Lentamente tramitando na Câmara dos Deputados, a proposta pretende unificar os tributos que recaem, atualmente, sobre o consumo de bens e serviços, de maneira que o novo imposto seja neutro, com uma única alíquota, sendo arrecadado pela indústria e pelo comércio, porém, cobrado somente no destino, ou seja, o tributo será pago pelo consumidor final no momento da aquisição efetiva da mercadoria ou da prestação do serviço.

O Código Tributário Nacional precisa de reforma. A Constituição Federal, por sua vez, na parte que trata do sistema tributário nacional, do artigo 145 ao 162, fazendo citação abrangente sobre os muitos impostos, taxas e contribuições, da mesma forma, precisa de mudança e de clareza para uma sistemática desburocratização.

Segundo o Instituto Brasileiro de Planejamento Tributário (IBPT), nos últimos 20 anos foram editadas mais de 200 mil normas tributárias no Brasil, o que equivale a mais de 10 mil normas por ano, aproximadamente 30 normas por dia ou 1,25 norma tributária por hora. Como essas proliferações de normas tributárias são de origem federal (maioria), estadual e municipal, cujo alvo é o contribuinte, a única luz que pode clarear os caminhos e facilitar o percurso é uma urgente reforma tributária com justiça fiscal, mas sem burocracia e de forma a simplificar as obrigações e possibilitar uma execução mais dinâmica, permitindo que o contribuinte respire.

O governo precisa arrecadar. É fato. O contribuinte precisa faturar para pagar os tributos. Fato evidente. Portanto, representantes do governo e dos contribuintes precisam se sentar à mesa e acabar com esse injusto sistema fiscal, com essa farra de normas tributárias exaustivamente burocráticas, que enlouquecem a iniciativa privada e todos. O que não pode ocorrer é deputados federais quererem aparecer e criar um monstrengo, que não elimina a farra tributária em cima do consumo e da força de trabalho, mas apenas ameniza essa ou aquela situação particular. Isso, não!
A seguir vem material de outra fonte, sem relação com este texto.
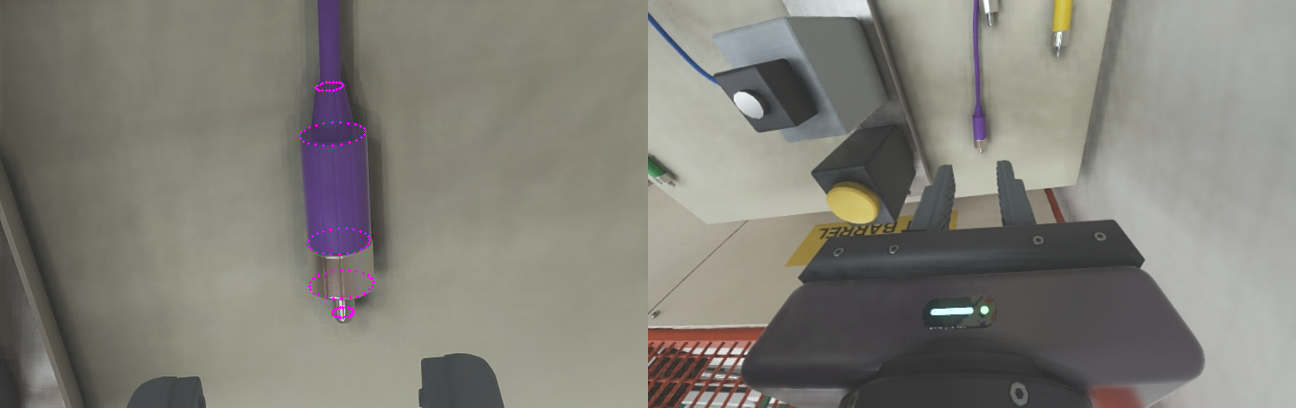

Por conseguinte, como dito antes, uma reforma tributária justa tem que, essencialmente, rever a tributação regressiva, que recai diretamente sobre a população mais pobre e a classe média, passando a incidir de forma progressiva sobre os muito ricos, que nada ou quase nada pagam de impostos no país. Aliás, os bancos precisam estar na mira, pois fazem parte dos que mais lucram.

Entretanto, a PEC 45/2019 não toca nesse ponto, o que permite à sociedade organizada pensar que não se trata de uma reforma tributária, mas de mera tentativa de revisão dos tributos que incidem sobre o consumo da população, que continuará suportando todo o ônus tributário e ficará cada dia mais pobre, diante de governos totalmente desinteressados em fazer justiça fiscal e prestar serviços públicos dignos. Aliás, vale notar e repetir que, se no Brasil existisse uma boa qualidade de serviços públicos, a reclamação contra a tributação não seria tamanha. Mas o país não dá a contrapartida de um serviço público eficiente e de qualidade, que atenda e favoreça os anseios da sociedade.